At this moment my spectra go much further in the ultra-violet, but the Americans are about to go in this direction.  As the telescope belongs to the R.S. I am the more anxious to do the best work I can with it.173

Having vented his anxieties, Huggins soon turned his "zeal & perseverance" to plans for a new project, one which "at present has not been attempted at Harvard," namely, concentrating on photographing the ultra-violet region of stellar spectra.174 As he was currently "suffering unfortunately from reduced rents," Huggins claimed he was unable to afford the necessary improvements to the Royal Society's telescope to carry out this program of research and asked Stokes privately to ask the Council of the Society for a grant.175  The ensuing contact with Grubb rekindled Huggins' interest in general observation of the sun's surface that had lain dormant since the New Zealand eclipse in September 1885.

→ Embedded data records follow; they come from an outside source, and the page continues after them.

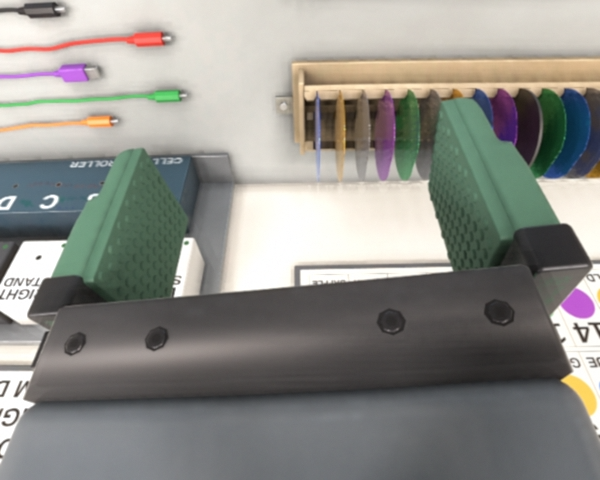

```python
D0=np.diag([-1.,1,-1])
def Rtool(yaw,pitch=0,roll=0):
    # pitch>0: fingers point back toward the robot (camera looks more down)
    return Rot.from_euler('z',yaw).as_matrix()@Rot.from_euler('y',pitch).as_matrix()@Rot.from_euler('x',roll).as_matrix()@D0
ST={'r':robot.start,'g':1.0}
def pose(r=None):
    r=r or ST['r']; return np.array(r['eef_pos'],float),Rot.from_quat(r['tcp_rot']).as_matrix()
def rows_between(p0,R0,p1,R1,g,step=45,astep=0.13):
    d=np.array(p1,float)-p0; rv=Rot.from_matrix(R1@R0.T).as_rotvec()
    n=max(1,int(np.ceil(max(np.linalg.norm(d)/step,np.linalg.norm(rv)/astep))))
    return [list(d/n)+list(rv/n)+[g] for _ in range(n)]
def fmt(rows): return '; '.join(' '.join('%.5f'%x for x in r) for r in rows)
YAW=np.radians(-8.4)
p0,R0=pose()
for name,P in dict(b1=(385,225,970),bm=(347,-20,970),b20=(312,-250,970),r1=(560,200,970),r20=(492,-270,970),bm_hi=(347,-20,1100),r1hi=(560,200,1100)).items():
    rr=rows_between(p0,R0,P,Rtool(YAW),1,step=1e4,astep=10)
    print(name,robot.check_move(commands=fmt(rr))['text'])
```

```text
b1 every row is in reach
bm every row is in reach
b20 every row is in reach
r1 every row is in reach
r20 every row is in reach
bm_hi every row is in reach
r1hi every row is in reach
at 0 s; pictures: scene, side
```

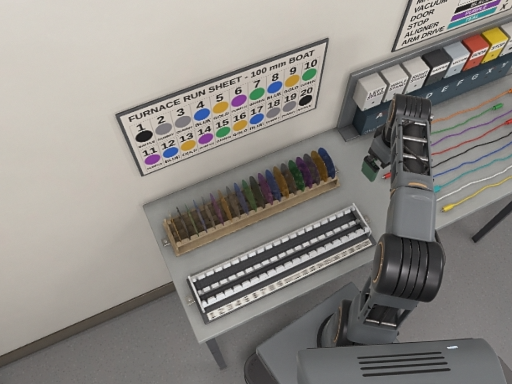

Grubb suggested a new instrumental arrangement to Huggins that promised to make it possible to observe individual images of the sun which were "approximately homogeneous" in wavelength.  By "placing suitable diaphrams [sic] in front of prism, & observing with a similar prism, reversed in position, next the eye[,] I got well-defined images of the sun of different colours."176

Stokes continued to provide Huggins both encouragement and suggestions for further improving his method of obtaining a photograph of the solar corona.177 During the fall of 1887 and spring of 1888, Huggins renewed his efforts, interspersing daytime coronal work with evening nebular observation.  In September 1888, he had once again accumulated enough photographs which were "certainly coronal in appearance" to send them on to Stokes for his inspection, even though Huggins feared "there is not enough evidence to come to any decision upon the point at present."  He also wrote to Gill to request his cooperation in taking yet another round of photographs based on Stokes' suggested improvements to serve as comparisons.178

The continuing lack of conclusive evidence in support of his coronal method made Huggins long to be able to show Stokes "one of the very early trials -- the one, which made me feel pretty certain about the matter, and the one, which when Abney saw he exclaimed:-- 'It is the corona.'"  But, Huggins explained, that particular photograph had deteriorated with time and "I have never since got any photo, showing distinct forms in the same manner."179  In strict confidence, Huggins raised the same concerns about the quality of the Riffel photographs that he had expressed when preparing his Bakerian Lecture, only this time he carefully began distancing himself from them.  In a portion of a letter to Stokes marked "Private," Huggins admitted:

It ... seemed desirable [in 1884] to compare drawings of the plates, and a number of drawings were made by Mr. Woods under Capt. Abney's direct superintendence.  When we compared these among themselves we (my wife especially, who had spent much time over them, & whose eyes are artistically trained,) began to doubt very much if the features which made one photo differ from another were really due to the corona.  We then had here the original negatives, a further examination of these confirmed us in the view, that these features were almost certainly due to instrumental causes of some kind.

We took them back to South Kensington & there went over some of them with Capt Abney, who still expressed himself in favour of a true coronal origin of these forms, or marked features.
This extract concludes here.